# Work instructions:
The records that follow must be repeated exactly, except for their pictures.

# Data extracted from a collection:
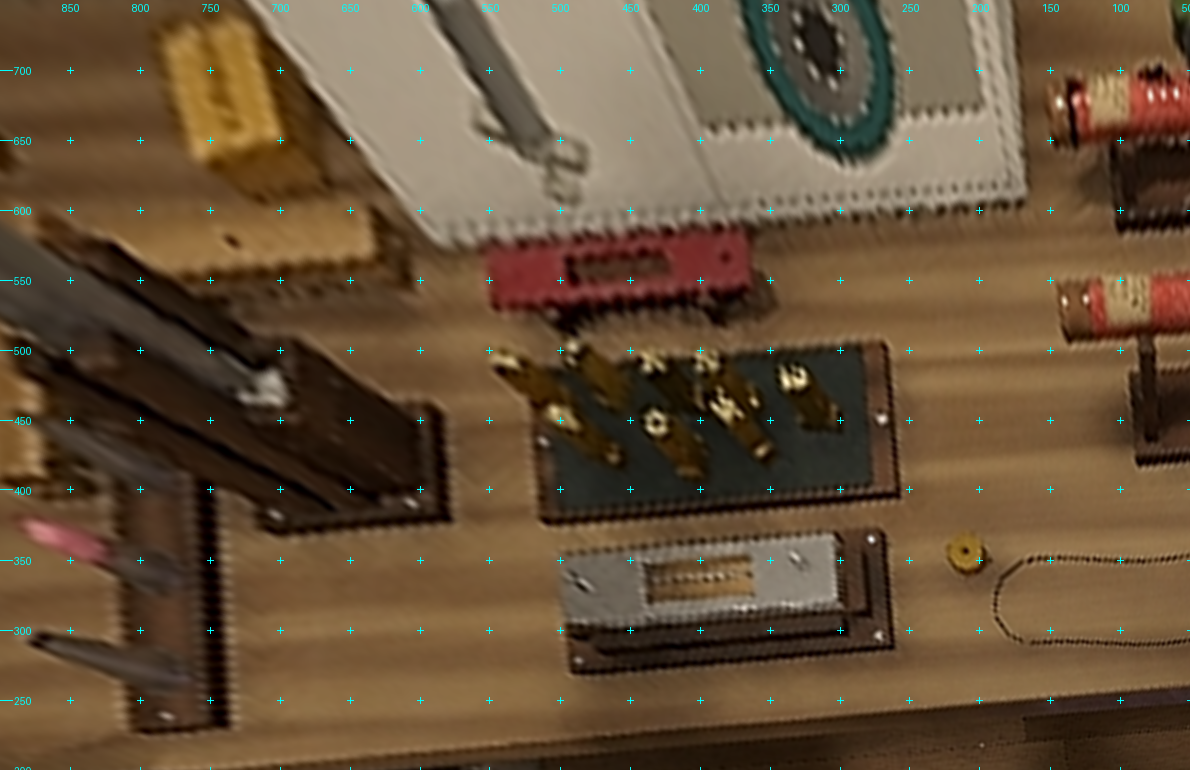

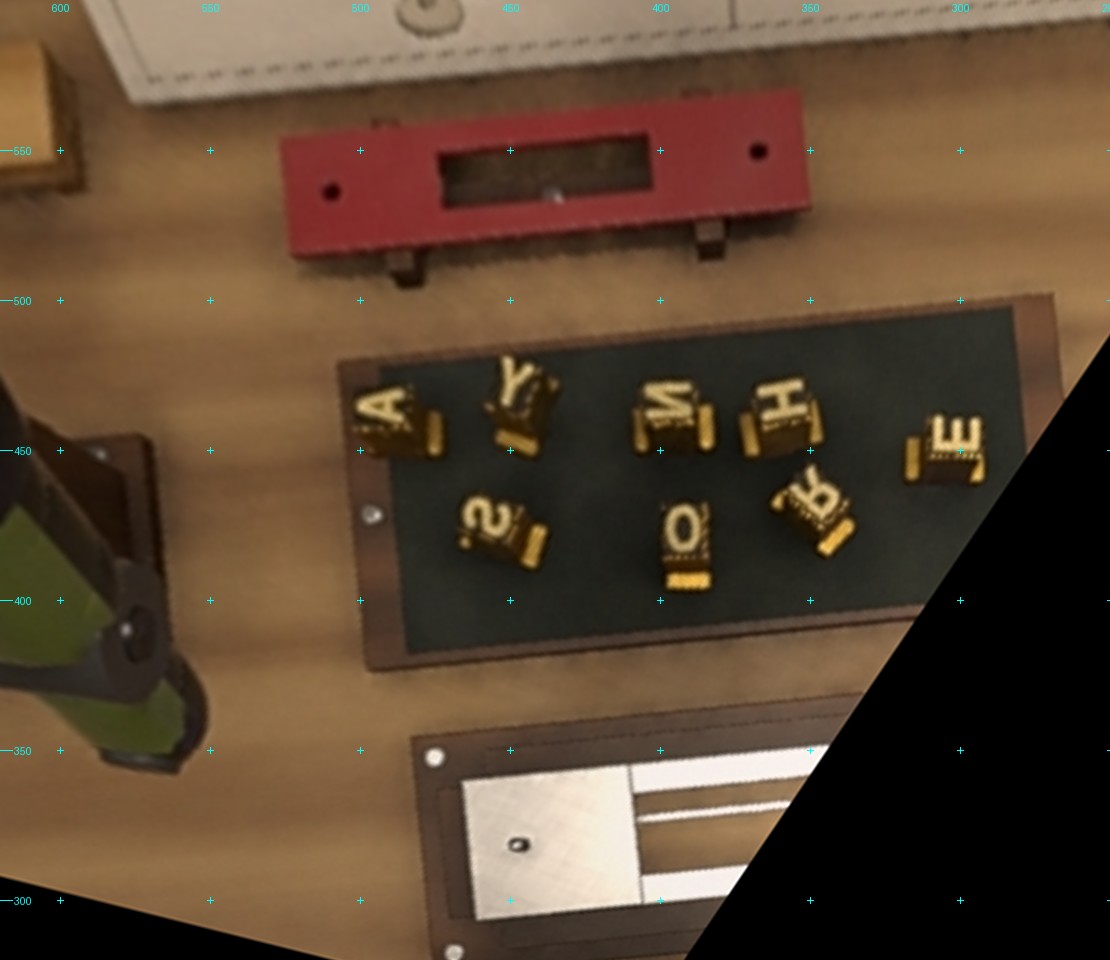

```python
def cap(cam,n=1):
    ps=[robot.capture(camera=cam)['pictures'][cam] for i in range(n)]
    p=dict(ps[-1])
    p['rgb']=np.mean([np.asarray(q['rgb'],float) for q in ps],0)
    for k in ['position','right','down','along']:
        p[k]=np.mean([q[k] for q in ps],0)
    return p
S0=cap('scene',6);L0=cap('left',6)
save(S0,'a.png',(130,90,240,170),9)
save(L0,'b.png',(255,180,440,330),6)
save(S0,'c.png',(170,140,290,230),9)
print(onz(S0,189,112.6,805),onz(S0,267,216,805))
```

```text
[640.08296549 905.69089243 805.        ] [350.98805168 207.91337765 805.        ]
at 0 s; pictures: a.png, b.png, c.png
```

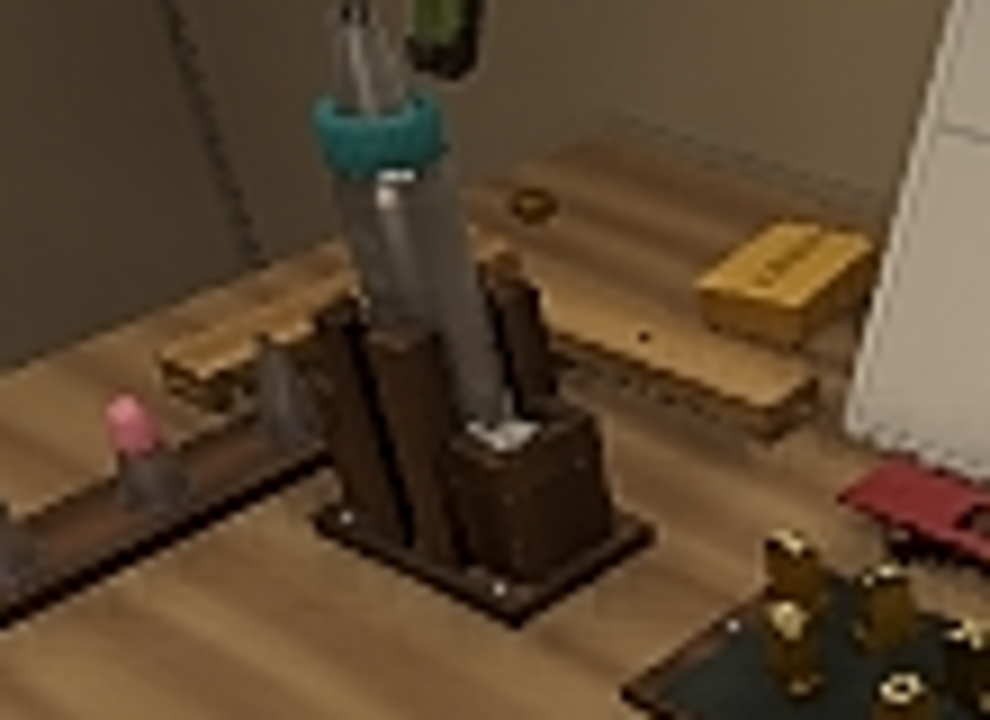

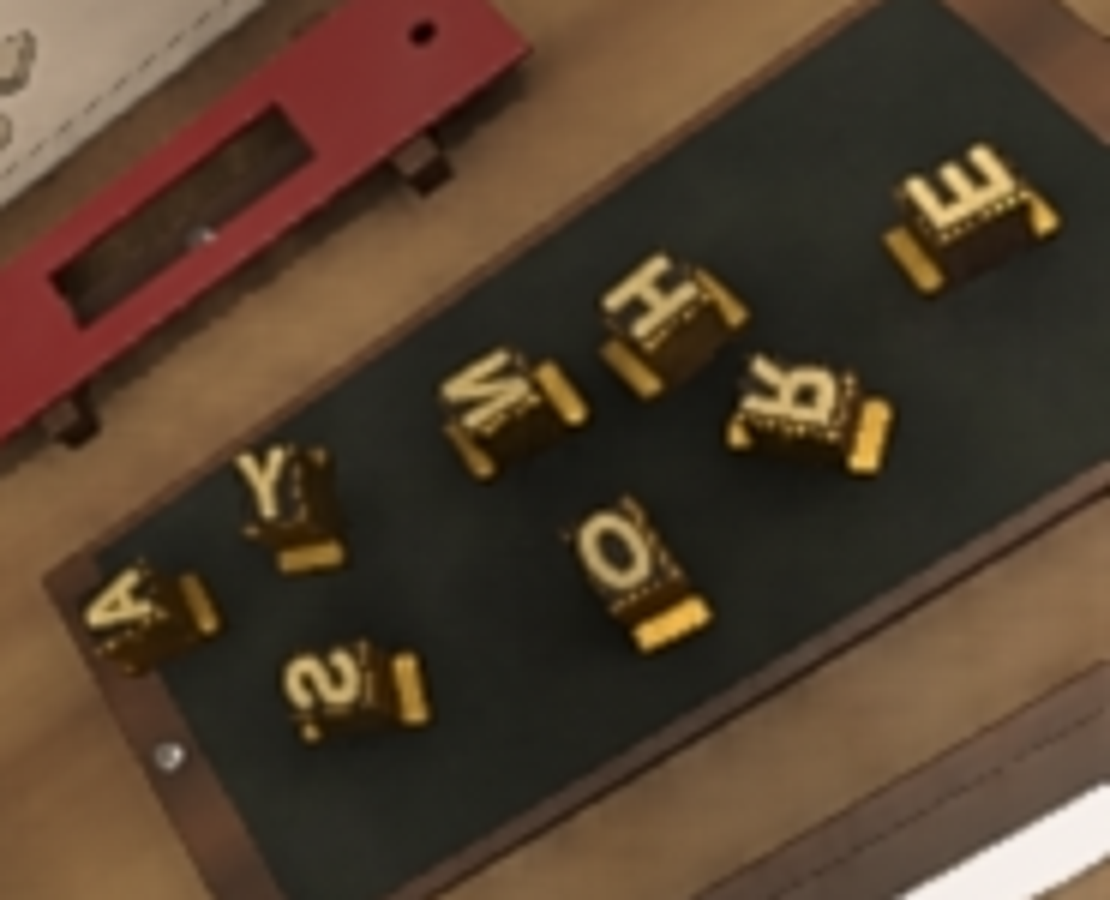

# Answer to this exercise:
```python
def cap(cam,n=1):
    ps=[robot.capture(camera=cam)['pictures'][cam] for i in range(n)]
    p=dict(ps[-1])
    p['rgb']=np.mean([np.asarray(q['rgb'],float) for q in ps],0)
    for k in ['position','right','down','along']:
        p[k]=np.mean([q[k] for q in ps],0)
    return p
S0=cap('scene',6);L0=cap('left',6)
save(S0,'a.png',(130,90,240,170),9)
save(L0,'b.png',(255,180,440,330),6)
save(S0,'c.png',(170,140,290,230),9)
print(onz(S0,189,112.6,805),onz(S0,267,216,805))
```

```text
[640.08296549 905.69089243 805.        ] [350.98805168 207.91337765 805.        ]
at 0 s; pictures: a.png, b.png, c.png
```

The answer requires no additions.